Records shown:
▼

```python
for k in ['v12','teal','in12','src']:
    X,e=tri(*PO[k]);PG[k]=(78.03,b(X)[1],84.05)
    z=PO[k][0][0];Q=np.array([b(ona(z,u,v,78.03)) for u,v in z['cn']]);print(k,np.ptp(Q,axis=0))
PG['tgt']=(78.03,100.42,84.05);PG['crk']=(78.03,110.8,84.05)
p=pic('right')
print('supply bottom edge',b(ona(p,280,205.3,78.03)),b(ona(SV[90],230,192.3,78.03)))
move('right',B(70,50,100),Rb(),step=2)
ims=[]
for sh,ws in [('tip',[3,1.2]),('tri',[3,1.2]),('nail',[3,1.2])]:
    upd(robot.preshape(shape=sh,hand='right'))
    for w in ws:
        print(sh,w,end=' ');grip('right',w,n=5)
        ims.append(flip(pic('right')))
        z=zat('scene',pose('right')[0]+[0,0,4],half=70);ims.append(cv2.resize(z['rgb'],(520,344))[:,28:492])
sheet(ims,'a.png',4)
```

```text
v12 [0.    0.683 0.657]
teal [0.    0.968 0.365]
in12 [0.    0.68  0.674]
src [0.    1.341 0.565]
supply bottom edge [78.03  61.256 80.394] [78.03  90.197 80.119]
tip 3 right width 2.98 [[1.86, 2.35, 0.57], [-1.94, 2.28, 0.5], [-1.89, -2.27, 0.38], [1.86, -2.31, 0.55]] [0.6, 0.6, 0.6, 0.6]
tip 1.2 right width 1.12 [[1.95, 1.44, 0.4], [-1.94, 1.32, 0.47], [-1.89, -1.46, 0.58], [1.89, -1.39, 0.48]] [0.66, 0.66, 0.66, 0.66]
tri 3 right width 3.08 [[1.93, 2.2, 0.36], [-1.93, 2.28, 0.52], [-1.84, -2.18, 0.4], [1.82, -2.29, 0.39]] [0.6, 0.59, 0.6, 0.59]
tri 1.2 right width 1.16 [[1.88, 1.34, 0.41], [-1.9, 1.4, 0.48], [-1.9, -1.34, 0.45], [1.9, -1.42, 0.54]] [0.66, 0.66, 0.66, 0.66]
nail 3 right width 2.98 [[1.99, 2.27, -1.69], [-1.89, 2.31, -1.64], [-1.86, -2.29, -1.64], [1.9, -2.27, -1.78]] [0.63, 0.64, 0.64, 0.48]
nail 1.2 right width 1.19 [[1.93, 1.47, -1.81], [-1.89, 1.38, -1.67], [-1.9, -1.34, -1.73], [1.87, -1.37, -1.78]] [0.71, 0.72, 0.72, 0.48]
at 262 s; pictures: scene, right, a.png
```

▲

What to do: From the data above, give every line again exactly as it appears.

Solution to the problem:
```python
for k in ['v12','teal','in12','src']:
    X,e=tri(*PO[k]);PG[k]=(78.03,b(X)[1],84.05)
    z=PO[k][0][0];Q=np.array([b(ona(z,u,v,78.03)) for u,v in z['cn']]);print(k,np.ptp(Q,axis=0))
PG['tgt']=(78.03,100.42,84.05);PG['crk']=(78.03,110.8,84.05)
p=pic('right')
print('supply bottom edge',b(ona(p,280,205.3,78.03)),b(ona(SV[90],230,192.3,78.03)))
move('right',B(70,50,100),Rb(),step=2)
ims=[]
for sh,ws in [('tip',[3,1.2]),('tri',[3,1.2]),('nail',[3,1.2])]:
    upd(robot.preshape(shape=sh,hand='right'))
    for w in ws:
        print(sh,w,end=' ');grip('right',w,n=5)
        ims.append(flip(pic('right')))
        z=zat('scene',pose('right')[0]+[0,0,4],half=70);ims.append(cv2.resize(z['rgb'],(520,344))[:,28:492])
sheet(ims,'a.png',4)
```

```text
v12 [0.    0.683 0.657]
teal [0.    0.968 0.365]
in12 [0.    0.68  0.674]
src [0.    1.341 0.565]
supply bottom edge [78.03  61.256 80.394] [78.03  90.197 80.119]
tip 3 right width 2.98 [[1.86, 2.35, 0.57], [-1.94, 2.28, 0.5], [-1.89, -2.27, 0.38], [1.86, -2.31, 0.55]] [0.6, 0.6, 0.6, 0.6]
tip 1.2 right width 1.12 [[1.95, 1.44, 0.4], [-1.94, 1.32, 0.47], [-1.89, -1.46, 0.58], [1.89, -1.39, 0.48]] [0.66, 0.66, 0.66, 0.66]
tri 3 right width 3.08 [[1.93, 2.2, 0.36], [-1.93, 2.28, 0.52], [-1.84, -2.18, 0.4], [1.82, -2.29, 0.39]] [0.6, 0.59, 0.6, 0.59]
tri 1.2 right width 1.16 [[1.88, 1.34, 0.41], [-1.9, 1.4, 0.48], [-1.9, -1.34, 0.45], [1.9, -1.42, 0.54]] [0.66, 0.66, 0.66, 0.66]
nail 3 right width 2.98 [[1.99, 2.27, -1.69], [-1.89, 2.31, -1.64], [-1.86, -2.29, -1.64], [1.9, -2.27, -1.78]] [0.63, 0.64, 0.64, 0.48]
nail 1.2 right width 1.19 [[1.93, 1.47, -1.81], [-1.89, 1.38, -1.67], [-1.9, -1.34, -1.73], [1.87, -1.37, -1.78]] [0.71, 0.72, 0.72, 0.48]
at 262 s; pictures: scene, right, a.png
```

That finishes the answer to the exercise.